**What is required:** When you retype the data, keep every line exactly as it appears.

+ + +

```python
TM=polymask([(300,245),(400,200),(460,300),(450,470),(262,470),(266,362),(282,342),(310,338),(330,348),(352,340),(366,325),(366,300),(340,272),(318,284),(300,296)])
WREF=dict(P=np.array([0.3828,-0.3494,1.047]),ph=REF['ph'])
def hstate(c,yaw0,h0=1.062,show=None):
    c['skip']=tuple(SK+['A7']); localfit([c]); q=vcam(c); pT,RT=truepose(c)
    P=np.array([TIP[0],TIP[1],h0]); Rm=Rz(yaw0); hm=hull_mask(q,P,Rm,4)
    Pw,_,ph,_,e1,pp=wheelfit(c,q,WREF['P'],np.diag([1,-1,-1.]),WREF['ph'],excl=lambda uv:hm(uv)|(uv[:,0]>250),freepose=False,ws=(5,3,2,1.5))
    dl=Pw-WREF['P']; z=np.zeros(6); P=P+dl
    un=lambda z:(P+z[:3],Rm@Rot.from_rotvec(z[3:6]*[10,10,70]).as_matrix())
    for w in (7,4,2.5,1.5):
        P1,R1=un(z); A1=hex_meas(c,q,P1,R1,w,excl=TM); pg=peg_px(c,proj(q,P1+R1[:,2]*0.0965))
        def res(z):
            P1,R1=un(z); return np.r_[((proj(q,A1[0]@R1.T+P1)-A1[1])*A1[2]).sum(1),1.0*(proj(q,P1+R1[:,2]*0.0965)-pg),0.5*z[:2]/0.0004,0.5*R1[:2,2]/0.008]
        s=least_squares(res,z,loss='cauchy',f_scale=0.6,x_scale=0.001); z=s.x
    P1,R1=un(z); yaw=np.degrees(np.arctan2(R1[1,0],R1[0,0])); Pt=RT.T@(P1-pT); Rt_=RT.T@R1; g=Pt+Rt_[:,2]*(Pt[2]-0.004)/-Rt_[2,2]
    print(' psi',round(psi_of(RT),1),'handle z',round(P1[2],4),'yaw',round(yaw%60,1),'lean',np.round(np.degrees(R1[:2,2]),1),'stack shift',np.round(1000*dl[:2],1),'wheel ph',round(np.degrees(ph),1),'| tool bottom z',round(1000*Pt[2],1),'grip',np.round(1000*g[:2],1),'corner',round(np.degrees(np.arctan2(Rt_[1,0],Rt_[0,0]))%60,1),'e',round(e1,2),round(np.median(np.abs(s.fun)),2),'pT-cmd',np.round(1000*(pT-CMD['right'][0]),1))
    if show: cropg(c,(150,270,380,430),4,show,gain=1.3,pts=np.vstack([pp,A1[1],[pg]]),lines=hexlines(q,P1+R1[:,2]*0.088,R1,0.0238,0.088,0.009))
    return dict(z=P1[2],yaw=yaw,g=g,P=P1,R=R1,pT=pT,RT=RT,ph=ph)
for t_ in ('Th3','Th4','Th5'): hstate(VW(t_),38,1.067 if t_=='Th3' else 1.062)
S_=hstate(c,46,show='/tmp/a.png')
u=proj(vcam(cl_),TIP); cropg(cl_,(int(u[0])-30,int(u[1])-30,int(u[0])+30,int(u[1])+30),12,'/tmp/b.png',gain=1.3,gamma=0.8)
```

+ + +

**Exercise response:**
```python
TM=polymask([(300,245),(400,200),(460,300),(450,470),(262,470),(266,362),(282,342),(310,338),(330,348),(352,340),(366,325),(366,300),(340,272),(318,284),(300,296)])
WREF=dict(P=np.array([0.3828,-0.3494,1.047]),ph=REF['ph'])
def hstate(c,yaw0,h0=1.062,show=None):
    c['skip']=tuple(SK+['A7']); localfit([c]); q=vcam(c); pT,RT=truepose(c)
    P=np.array([TIP[0],TIP[1],h0]); Rm=Rz(yaw0); hm=hull_mask(q,P,Rm,4)
    Pw,_,ph,_,e1,pp=wheelfit(c,q,WREF['P'],np.diag([1,-1,-1.]),WREF['ph'],excl=lambda uv:hm(uv)|(uv[:,0]>250),freepose=False,ws=(5,3,2,1.5))
    dl=Pw-WREF['P']; z=np.zeros(6); P=P+dl
    un=lambda z:(P+z[:3],Rm@Rot.from_rotvec(z[3:6]*[10,10,70]).as_matrix())
    for w in (7,4,2.5,1.5):
        P1,R1=un(z); A1=hex_meas(c,q,P1,R1,w,excl=TM); pg=peg_px(c,proj(q,P1+R1[:,2]*0.0965))
        def res(z):
            P1,R1=un(z); return np.r_[((proj(q,A1[0]@R1.T+P1)-A1[1])*A1[2]).sum(1),1.0*(proj(q,P1+R1[:,2]*0.0965)-pg),0.5*z[:2]/0.0004,0.5*R1[:2,2]/0.008]
        s=least_squares(res,z,loss='cauchy',f_scale=0.6,x_scale=0.001); z=s.x
    P1,R1=un(z); yaw=np.degrees(np.arctan2(R1[1,0],R1[0,0])); Pt=RT.T@(P1-pT); Rt_=RT.T@R1; g=Pt+Rt_[:,2]*(Pt[2]-0.004)/-Rt_[2,2]
    print(' psi',round(psi_of(RT),1),'handle z',round(P1[2],4),'yaw',round(yaw%60,1),'lean',np.round(np.degrees(R1[:2,2]),1),'stack shift',np.round(1000*dl[:2],1),'wheel ph',round(np.degrees(ph),1),'| tool bottom z',round(1000*Pt[2],1),'grip',np.round(1000*g[:2],1),'corner',round(np.degrees(np.arctan2(Rt_[1,0],Rt_[0,0]))%60,1),'e',round(e1,2),round(np.median(np.abs(s.fun)),2),'pT-cmd',np.round(1000*(pT-CMD['right'][0]),1))
    if show: cropg(c,(150,270,380,430),4,show,gain=1.3,pts=np.vstack([pp,A1[1],[pg]]),lines=hexlines(q,P1+R1[:,2]*0.088,R1,0.0238,0.088,0.009))
    return dict(z=P1[2],yaw=yaw,g=g,P=P1,R=R1,pT=pT,RT=RT,ph=ph)
for t_ in ('Th3','Th4','Th5'): hstate(VW(t_),38,1.067 if t_=='Th3' else 1.062)
S_=hstate(c,46,show='/tmp/a.png')
u=proj(vcam(cl_),TIP); cropg(cl_,(int(u[0])-30,int(u[1])-30,int(u[0])+30,int(u[1])+30),12,'/tmp/b.png',gain=1.3,gamma=0.8)
```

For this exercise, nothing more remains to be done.